Balzac não pode ser classificado entre os autores
românticos nem entre os liberais. Sua reação agudamente negativa contra a
restauração da ordem patriarcal e sua aceitação da necessidade histórica da
sociedade burguesa distinguem-no definitivamente do primeiro grupo. Difere da
escola de romancistas liberais e apologéticos pela veracidade e coragem no
descrever os aspectos decantes do progresso burguês e, também por sua profunda
compreensão das suas contradições internas.
O mecanismo nivelador da civilização burguesa,
segundo Balzac, priva um homem de sua individualidade, converte-o num autômato,
encadeia-o à rotina monótona de um ofício, sufoca todas as suas capacidades e
energias.
Quando uma pessoa de talento não pode chegar a
converter-se num criminoso, torna-se um ser, até certo ponto, anormal. Quanto
mais fortemente o ambiente capitalista oprime os talentos e temperamentos
individuais, mais ruinosas e exageradas se manifestam estas energias
restringidas, uma vez que a pressão se alivia e o individuo recebe um pouco de
liberdade para seguir suas inclinações: frugalidade, amor, sensualidade,
ciência, etc. Nesta paixão libertada concentra o indivíduo todas as suas
energias, sua vontade e seu fervor; está completamente absorvido por ela.
A sociedade burguesa é o “reino espiritual dos
animais”, dos medíocres, da vulgaridade e da uniformização de tudo, desde os
costumes correntes até a moral e a psicologia. O mundo do “grande igualador”, o
dinheiro , sufoca todo o ímpeto extraordinário, viola todo o talento e toda a
habilidade individual.
Nos tempos que correm, dinheiro significa prazer,
consideração, amigos, sucesso, aptidões e até inteligência: esse doce metal
pode ser objeto constante de amor e respeito dos mortais, qualquer que seja a
idade ou condição, de reis a costureirinhas, de grandes proprietários a
emigrantes. No entanto, esse mesmo dinheiro, fonte de todos os prazeres, origem
de todas as glórias, é também objeto de todas as disputas .

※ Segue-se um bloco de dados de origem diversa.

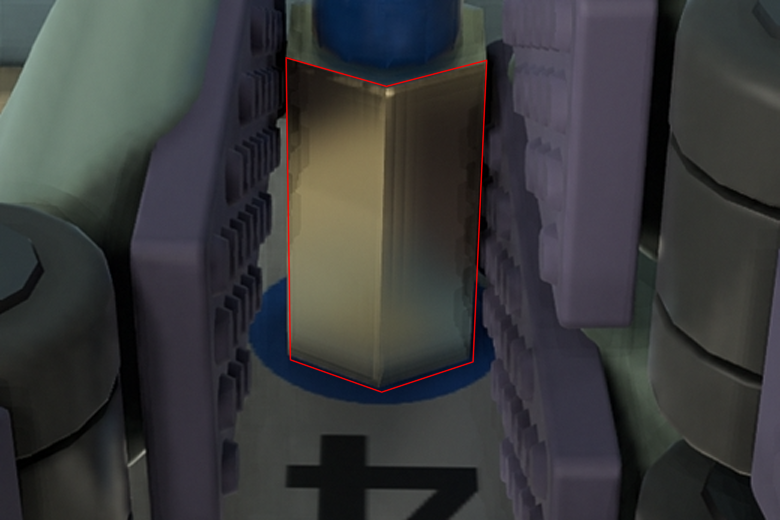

Qual a contribuição de Balzac para o
desenvolvimento artístico da humanidade? Consiste exatamente em ter conseguido
no campo da prosa artística precisamente o que Hegel conseguiu no campo da
filosofia: apresentou um quadro universal e verídico, ainda que, às vezes, de
forma torcida e idealista, da natureza contraditória da sociedade burguesa em
todas as suas manifestações. Apresentando este quadro, mostrou excelente
compreensão da dialética social do ponto de vista de um pensador e
especialmente de um artista. Apesar de seu valor ao criticar as faltas,
mazelas, da sociedade, o realismo do século dezoito (Fielding e, às vezes,
Diderot) havia agudamente diferençado o bem e o mal, a luz e as trevas. Todo o
negativo na vida é conseqüência da barbárie da sociedade feudal. Em
compensação, os defensores da nova ordem social glorificam a razão e a justiça,
tudo o que é bom na natureza humana. Balzac está acima desse método artístico
abstrato e unilateral; reconhece como lei social básica a união orgânica entre
os lados positivos e negativos da vida e a ausência nela de fases absolutas.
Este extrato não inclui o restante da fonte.